Novak's accounts of how Plame's identity was conveyed to him have varied widely:

  • As Media Matters for America has documented, shortly after the publication of his July 14, 2003, column identifying Plame's CIA employment, a July 22, 2003, Newsday article quoted Novak as saying, “I didn't dig it out, it was given to me,” adding that his then-unnamed sources for Plame's identity “thought it was significant, they gave me the name and I used it.”
  • In his October 1, 2003, column, however, Novak wrote that he learned Plame's identity through “an offhand revelation” from his primary source within the White House, suggesting that he came by the information almost by accident.
  • On the October 5, 2003, broadcast of NBC's Meet the Press, Novak again claimed that Plame's identity “was given to me as an offhand manner” and that the information “came up almost offhandedly in the course of a very long conversation with a senior official about many things.” When host Tim Russert asked Novak to “explain” the discrepancy between this claim and his quotes in Newsday, Novak simply said his statements to Newsday were not “very artfully put” and insisted that there existed “no inconsistency between those two.”
  • In his July 12, 2006, column, Novak wrote that his source “told me through a third party that the disclosure was inadvertent on his part” and suggested that it was he who recognized the importance of Plame's identity in reporting on the story, writing: “I considered his wife's role in initiating Wilson's mission, later confirmed by the Senate Intelligence Committee, to be a previously undisclosed part of an important news story. I reported it on that basis.”
  • On the July 13, 2006, edition of Fox News' Hannity & Colmes, Novak accused Newsday reporters Timothy M. Phelps and Knut Royce, authors of the July 22, 2003 article, of misquoting him, saying: "[S]ome of the things that they said that quoted me that are not in quotes are paraphrases, and they're incorrect, such as the whole idea that they planted this story with me. I never told that to the Newsday reporters." On the October 5, 2003, broadcast of Meet the Press, however, Novak had simply claimed that his comments to Newsday were “not artfully put.”
  • After Armitage was identified as Novak's source, he told CBS News on September 7, 2006: “At the end of a wide-ranging interview he asked me, 'Why did the CIA send Ambassador (Wilson) to Africa?' I said I didn't know, but that she worked out at the agency.” According to Armitage: “I didn't put any big import on it and I just answered and it was the last question we had.”

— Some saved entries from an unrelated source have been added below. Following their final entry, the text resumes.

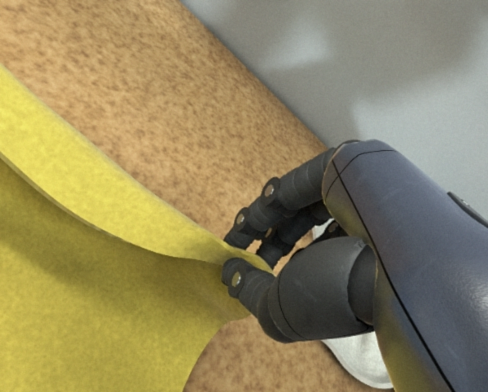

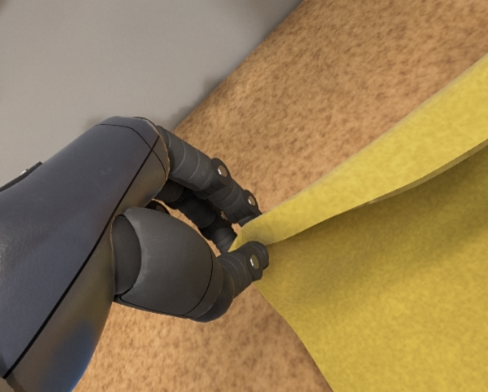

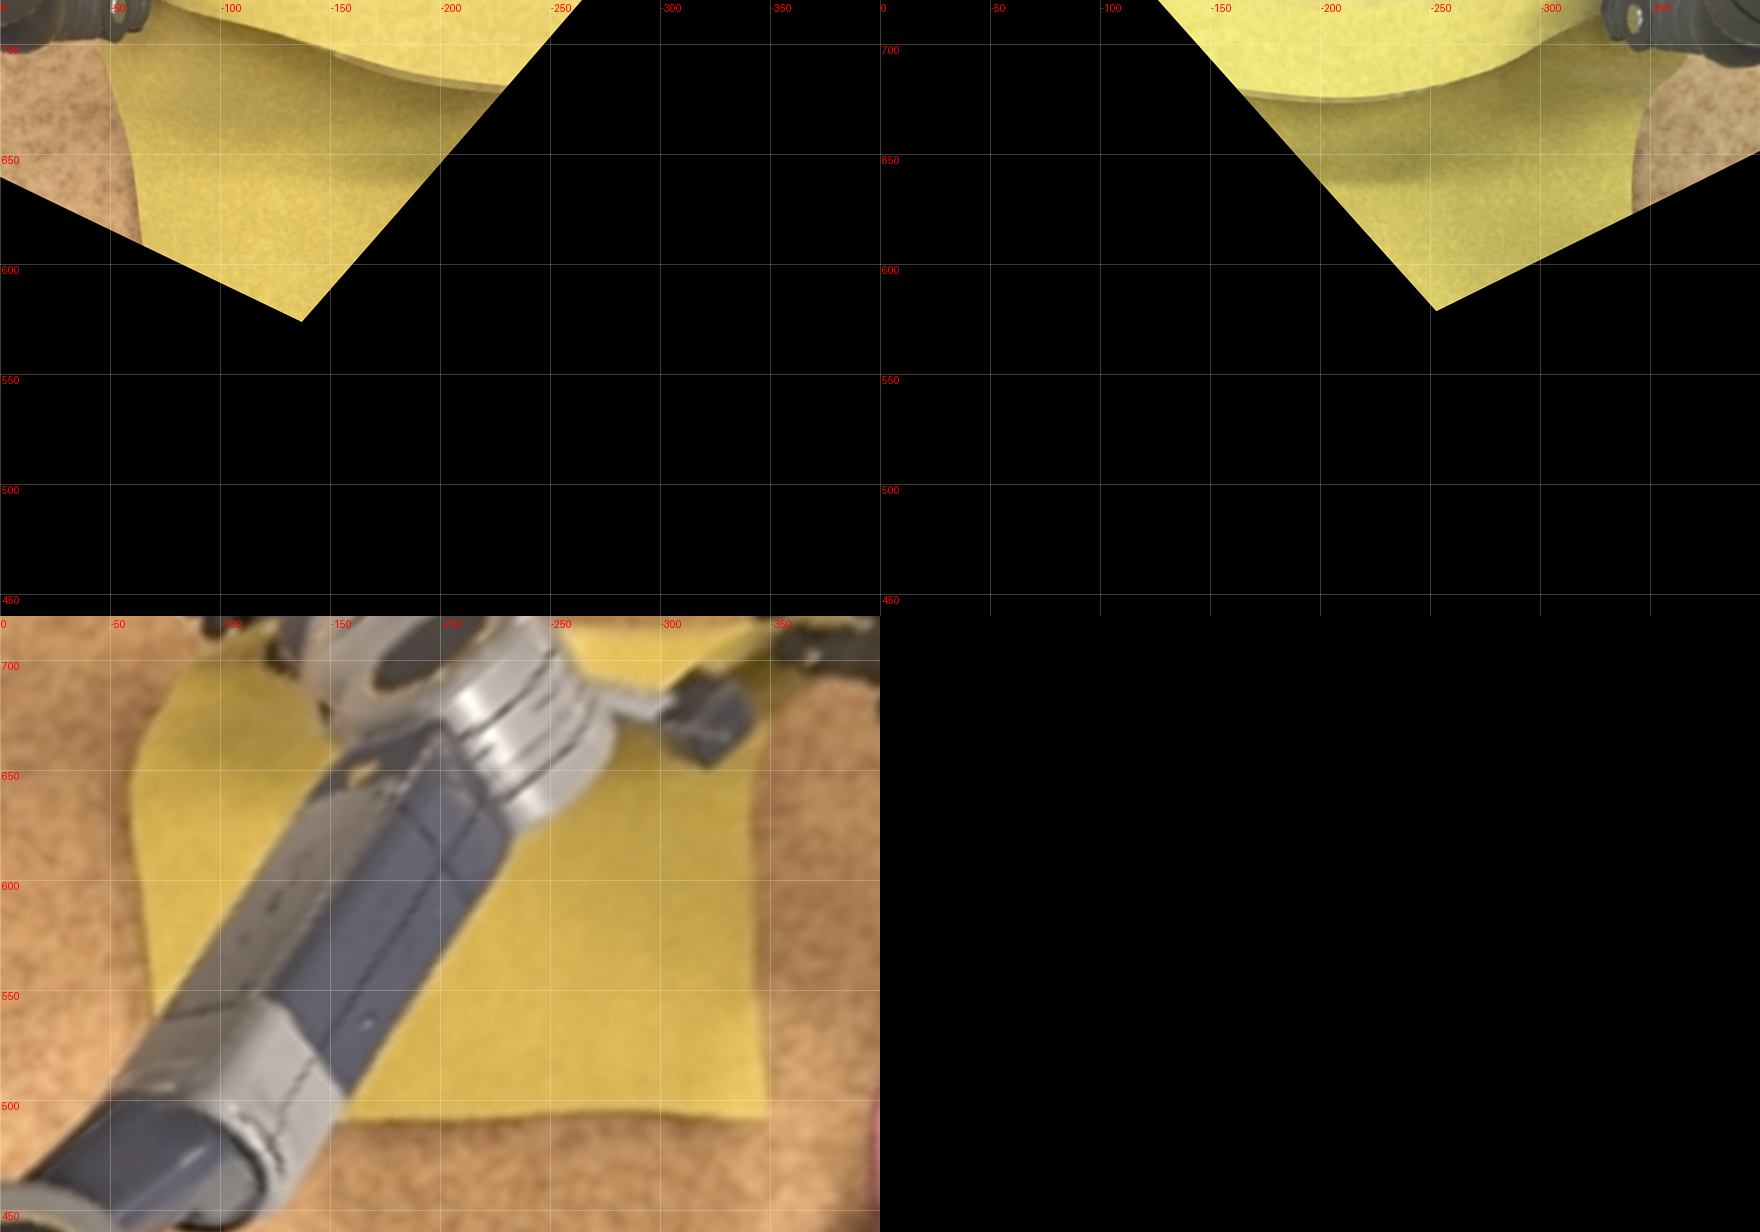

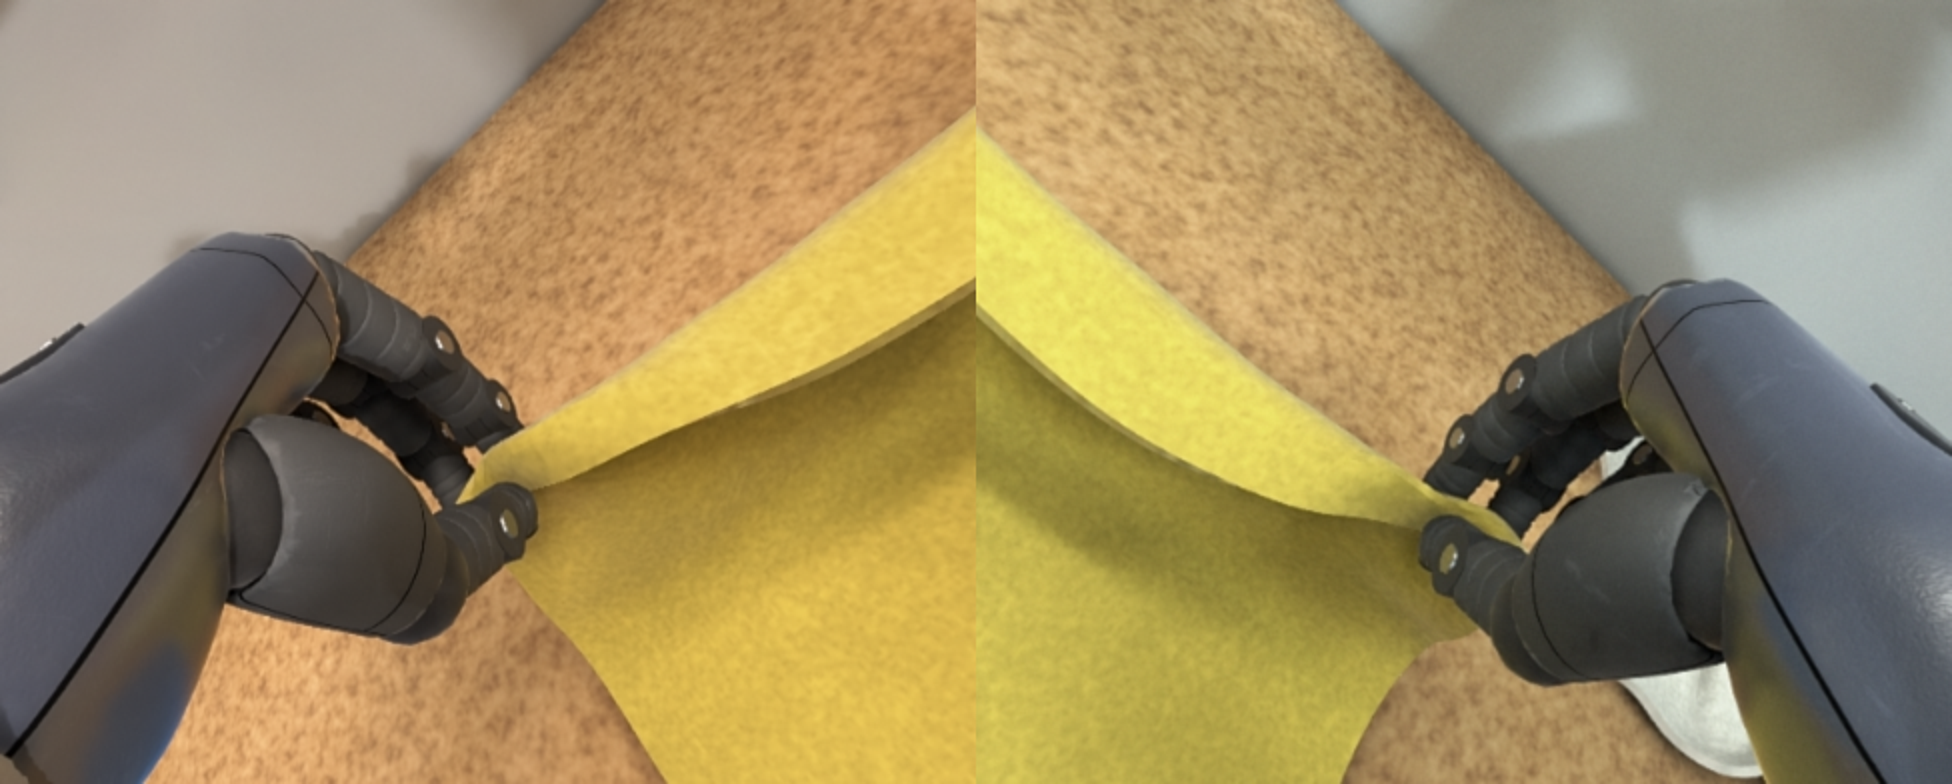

Novak responded to Armitage in a September 14, 2006, column and contradicted his earlier claims that the revelation was “offhand,” writing: “First, Armitage did not, as he now indicates, merely pass on something he had heard and that he 'thought' might be so. Rather, he identified to me the CIA division where Mrs. Wilson worked, and said flatly that she recommended the mission to Niger by her husband, former Amb. Joseph Wilson. Second, Armitage did not slip me this information as idle chitchat, as he now suggests. He made clear he considered it especially suited for my column.” Novak further wrote: “As for [Armitage's] current implications that he never expected this to be published, he noted that the story of Mrs. Wilson's role fit the style of the old Evans-Novak column -- implying to me it continued reporting Washington inside information.”

The excerpted passage from The Prince of Darkness published by the Sun-Times did not mention any of the contradictory descriptions Novak has previously given regarding Armitage's disclosure.